The perimeter of a triangle is 50 cm.

Solution:

Let the smaller side of a triangle be $x \mathrm{~cm}$.

According to the question,

One side $=4 \mathrm{~cm}$ longer than the smaller side $=(x+4) \mathrm{cm}$

Third side $=6 \mathrm{~cm}$ less than twice the smaller side

$=(2 x-6) \mathrm{cm}$

$\therefore$ Perimeter of a triangle $=50 \mathrm{~cm}$

$\Rightarrow \quad x+x+4+2 x-6=50$

$\Rightarrow \quad 4 x-2=50$

$\Rightarrow \quad 4 x=52$

$\Rightarrow \quad x=\frac{52}{4}$

$\therefore \quad x=13 \mathrm{~cm}$

Smaller side, $a=13 \mathrm{~cm}$

Second side, $b=13+4=17 \mathrm{~cm}$

and third side, $\quad c=2 \times 13-6=26-6=20 \mathrm{~cm}$

Now, semi-perimeter, $s=\frac{a+b+c}{2}=\frac{13+17+20}{2}$

$=\frac{50}{2}=25 \mathrm{~cm}$

$\therefore \quad$ Area of a triangle $=\sqrt{s(s-a)(s-b)(s-c)}$ [by Heron's formula]

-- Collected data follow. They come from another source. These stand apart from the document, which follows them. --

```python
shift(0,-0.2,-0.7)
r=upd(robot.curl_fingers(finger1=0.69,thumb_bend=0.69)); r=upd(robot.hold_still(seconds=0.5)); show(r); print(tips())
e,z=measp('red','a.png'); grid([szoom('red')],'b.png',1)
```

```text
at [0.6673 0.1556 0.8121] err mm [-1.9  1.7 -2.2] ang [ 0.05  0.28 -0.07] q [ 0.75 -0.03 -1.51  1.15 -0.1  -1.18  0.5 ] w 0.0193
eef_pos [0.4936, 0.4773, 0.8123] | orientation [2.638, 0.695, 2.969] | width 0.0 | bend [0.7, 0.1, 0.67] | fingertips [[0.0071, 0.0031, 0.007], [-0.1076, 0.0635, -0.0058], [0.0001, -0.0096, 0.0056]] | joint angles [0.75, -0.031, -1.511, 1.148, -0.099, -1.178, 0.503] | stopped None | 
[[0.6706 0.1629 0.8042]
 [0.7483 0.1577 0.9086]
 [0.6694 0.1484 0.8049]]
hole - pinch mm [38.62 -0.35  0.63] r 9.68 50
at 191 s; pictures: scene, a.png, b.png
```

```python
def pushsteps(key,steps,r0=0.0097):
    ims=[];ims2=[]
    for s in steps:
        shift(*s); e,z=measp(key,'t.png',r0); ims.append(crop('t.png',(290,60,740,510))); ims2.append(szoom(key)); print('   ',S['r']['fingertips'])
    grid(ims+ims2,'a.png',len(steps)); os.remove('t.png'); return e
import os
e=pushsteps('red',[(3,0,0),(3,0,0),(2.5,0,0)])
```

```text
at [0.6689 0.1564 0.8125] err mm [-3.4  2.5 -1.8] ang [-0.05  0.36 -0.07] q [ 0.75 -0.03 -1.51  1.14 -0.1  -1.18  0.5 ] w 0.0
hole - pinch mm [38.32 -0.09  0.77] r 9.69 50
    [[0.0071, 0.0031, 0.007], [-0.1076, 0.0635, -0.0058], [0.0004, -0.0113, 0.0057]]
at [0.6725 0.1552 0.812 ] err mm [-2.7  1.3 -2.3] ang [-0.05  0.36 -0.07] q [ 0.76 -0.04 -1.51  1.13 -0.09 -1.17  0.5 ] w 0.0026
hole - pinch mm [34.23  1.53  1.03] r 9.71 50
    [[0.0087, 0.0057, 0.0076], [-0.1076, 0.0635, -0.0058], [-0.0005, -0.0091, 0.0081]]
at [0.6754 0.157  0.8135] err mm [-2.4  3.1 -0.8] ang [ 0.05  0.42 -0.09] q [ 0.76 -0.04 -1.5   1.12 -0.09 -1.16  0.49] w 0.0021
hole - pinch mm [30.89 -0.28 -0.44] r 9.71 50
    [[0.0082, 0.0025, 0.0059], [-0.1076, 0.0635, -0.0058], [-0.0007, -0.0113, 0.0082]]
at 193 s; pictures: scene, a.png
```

$=\sqrt{25(25-13)(25-17)(25-20)}$

$=\sqrt{25 \times 12 \times 8 \times 5}$

$=\sqrt{5 \times 5 \times 2 \times 2 \times 3 \times 2 \times 2 \times 2 \times 5}$

$=5 \times 2 \times 2 \sqrt{30}=20 \sqrt{30}$

Hence, the area of triangle is $20 \sqrt{30} \mathrm{~cm}^{2}$.